Composing a Dataflow

To create and compose a new dataflow, perform the following:

  1. Navigate to the Neo extension portal [{host url}/extensions/neo/ui]() and select the organization in which you want to create the dataflow.
  2. Click Create new dataflow and enter a name for the dataflow in the Name field.
  3. (Optional) Create or assign a tag for the dataflow.
  4. Click Done.
    The dataflow is created on the Dataflows page under the My Dataflows tab.
  5. On the Dataflows page, click the dataflow.
    The dataflow version page opens, showing the dataflow as version v1 in Draft status.
  6. Click on version v1 of the dataflow.
    The Neo UI canvas opens with the Trigger and Schema block.
  7. Add blocks to the dataflow as required by clicking a node. To reuse common logic, use the Helper Function block and invoke using the dao.executeBlock() function.
    Note: Blocks do not follow a fixed sequence; arrange them logically based on requirements.
  8. Click Save.
  9. Test the dataflow using an API testing tool.
  10. Click Send for Approval to submit the dataflow for approval.
    The dataflow status changes to Awaiting approval.
Composing a dataflow

Composing a dataflow

Executing script block with reusable logic

You can run a script block with reusable logic ( helper function block ) using the dao.executeBlock() function. This function calls a Script block from the block library and passes input arguments to it. The called block processes the input and returns a response.

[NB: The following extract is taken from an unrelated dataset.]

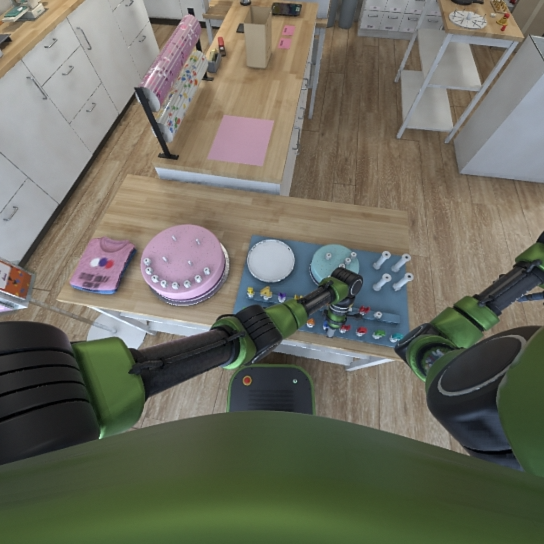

Steps to execute a helper function block

  1. Create and publish the helper function block in the block library.

  2. In your main Script or Schema block, import dao from "neo/dao".

  3. Use dao.executeBlock() to run the helper block:

    • Pass the helper block name as the first argument.
    • Pass input arguments as additional parameters.
    • Use the await keyword to wait for the block's response.

    Example:

    const validationResult = await dao.executeBlock("validateMobileNumber", mobile);
    • validateMobileNumber is the name of the helper block.
    • mobile is the input value.
    • validationResult stores the response returned by the helper block.

Example scenario

Requirement
During a dataflow execution, you need to:

  • Validate a mobile number.
  • Calculate the total amount, including tax.

Script block using executeBlock

import dao from "neo/dao";
import logger from "neo/logger";

const script = {
  execute: async () => {
    const mobile = "+1234567890";
    const amount = 100;
    const tax = 18;

    // Call the mobile number validation helper block
    const validationResult = await dao.executeBlock("validateMobileNumber", mobile);

    if (!validationResult.isValid) {
      return { error: "Invalid mobile number" };
    }

    // Call the tax calculation helper block
    const totalAmountResult = await dao.executeBlock("calculateTotalAmount", amount, tax);

    return {
      validatedMobile: validationResult.cleanedNumber,
      totalAmount: totalAmountResult.amountWithTax
    };
  }
};

export {
  script as default
};

What this script does

  1. Create and publish helper blocks
    The blocks validateMobileNumber and calculateTotalAmount are saved to the block library.

  2. Importdao
    The main Script block imports dao to access DAO functions like executeBlock().

  3. CallexecuteBlock() with block name and arguments

    • Pass "validateMobileNumber" and mobile to validate the number.
    • Pass "calculateTotalAmount" along with amount and tax to compute the total.
  4. Useawait to get the result
    The await keyword pauses execution until the helper block returns a response. This ensures that you work with the actual result.

Best Practices

  • Include only the required blocks in your dataflow to improve performance.
  • Use clear, descriptive block names that reflect the block’s purpose.
  • Document the expected arguments and their order for each block.
  • Validate all input arguments inside the block using getFunctionArguments().
  • Always use the JavaScript keyword await with executeBlock to ensure proper execution flow.

Limitations

  • Only blocks included in the current dataflow's block library can be executed.
  • Execution is asynchronous and must be awaited.
  • Each block defines its response format; there is no standard structure.
  • Arguments must be accessed by index, not by name.
  • Blocks must be explicitly added to the dataflow to be executable.